游子墨殺了門口那個唯一值勤的,帶著人手進來,拿一件大氅將歡生嚴嚴實實裹起來,抱著他出去,吩咐手下人將秦冠和老國王救出來。

“我的計劃是不是很棒?”歡生被自己的演技折服。

“你要敢把經過原原本本講給鳳蒼君,我就服你是條漢子。”游子墨冷哼一聲,將歡生塞進車裏。

他們連夜離開了王都,向國界外的一處綠洲跑去。

第二天清晨,又連續打了一夜仗的鳳蒼君,已經將戰線推至到月石王城的城下。

“月石天牢被劫,估計是殿下所為。”福利給鳳蒼君匯報最近的情況。

鳳蒼君緊皺著眉頭,他想再打的快一點,不能總比歡生晚一步。
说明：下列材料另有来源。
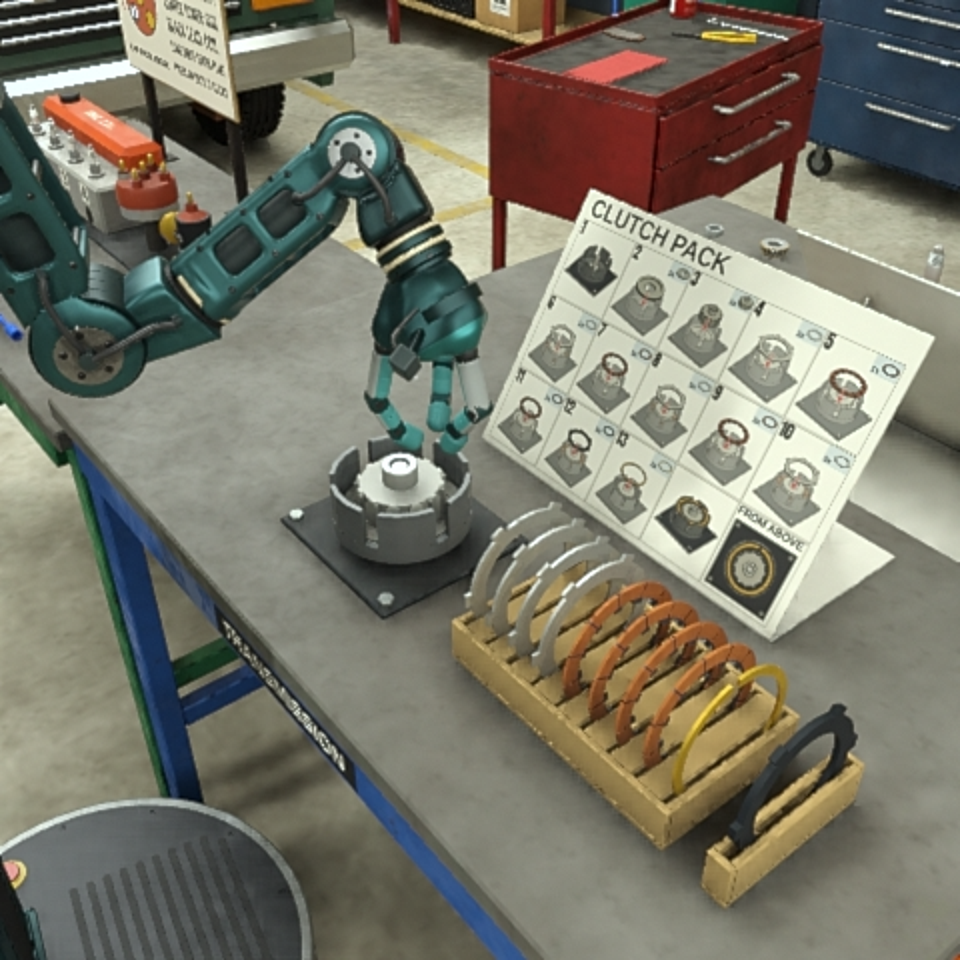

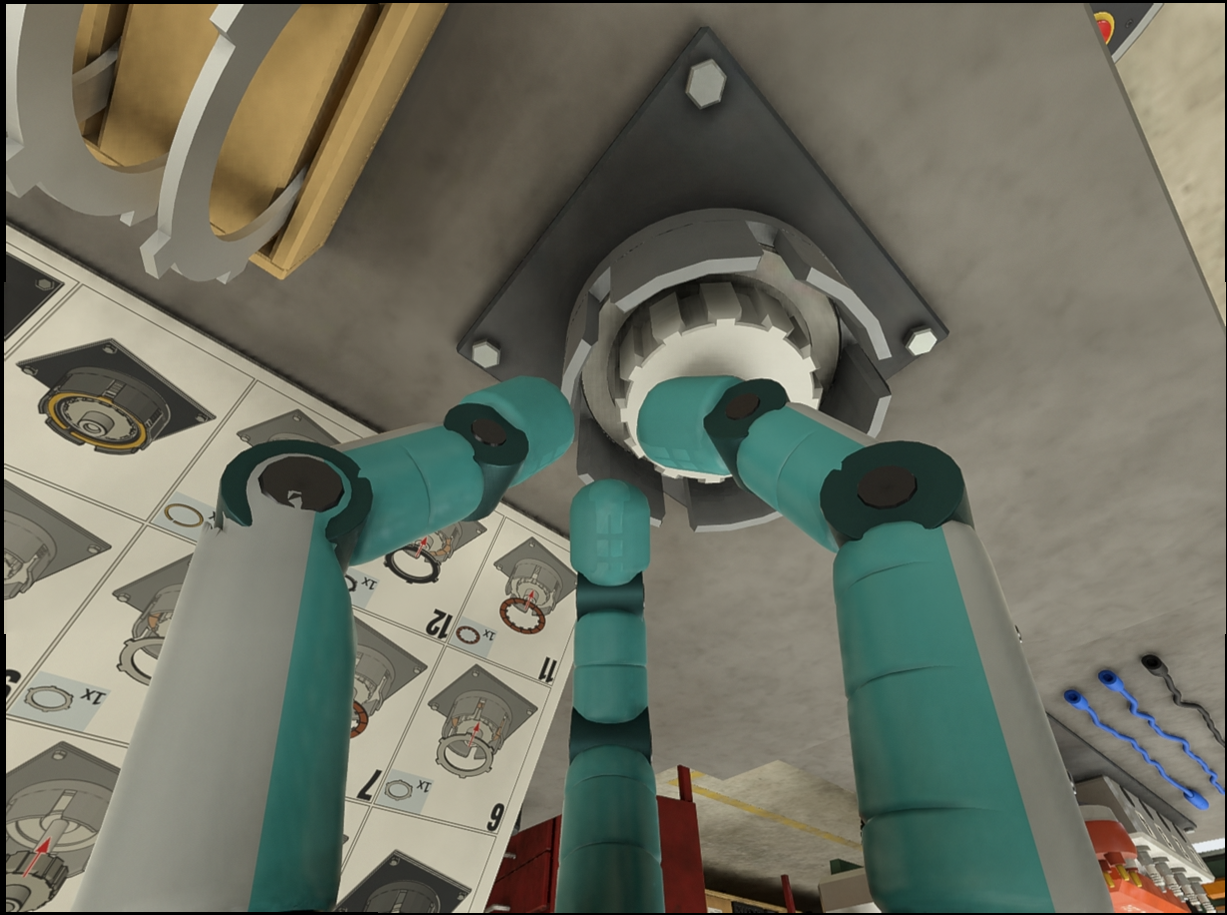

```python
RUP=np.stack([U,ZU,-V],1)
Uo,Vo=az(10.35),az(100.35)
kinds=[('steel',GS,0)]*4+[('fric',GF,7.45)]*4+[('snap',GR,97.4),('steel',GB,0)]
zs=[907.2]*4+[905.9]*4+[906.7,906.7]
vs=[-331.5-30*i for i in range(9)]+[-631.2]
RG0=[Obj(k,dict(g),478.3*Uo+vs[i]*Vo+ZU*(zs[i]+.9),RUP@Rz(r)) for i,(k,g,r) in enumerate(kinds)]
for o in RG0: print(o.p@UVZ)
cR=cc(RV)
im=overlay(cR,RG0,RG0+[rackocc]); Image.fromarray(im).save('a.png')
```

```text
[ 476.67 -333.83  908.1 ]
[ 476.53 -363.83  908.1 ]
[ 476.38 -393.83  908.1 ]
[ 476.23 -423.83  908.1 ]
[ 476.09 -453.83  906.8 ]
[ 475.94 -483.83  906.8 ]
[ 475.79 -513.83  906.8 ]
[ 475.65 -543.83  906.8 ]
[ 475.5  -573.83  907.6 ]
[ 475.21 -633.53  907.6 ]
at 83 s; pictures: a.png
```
但是他現在的進攻速度已經很驚人了,鳩摩延要不是主場作戰,應該早已潰不成軍。

“哈哈哈,要不是殿下,那就一定是遇到女鬼了,所有守衛都中了迷藥,被扒光了衣服。”全淳看著情報大笑,他喜歡歡生時不時給眾生開的玩笑。

“陛下,如今殿下平安無事,又解救了秦將軍,我們休戰一日吧。”全淳請命,最近又要殺敵,又要急行軍,已經超出了軍士們正常的體能範圍。

鳳蒼君明白全淳的顧慮,便準了。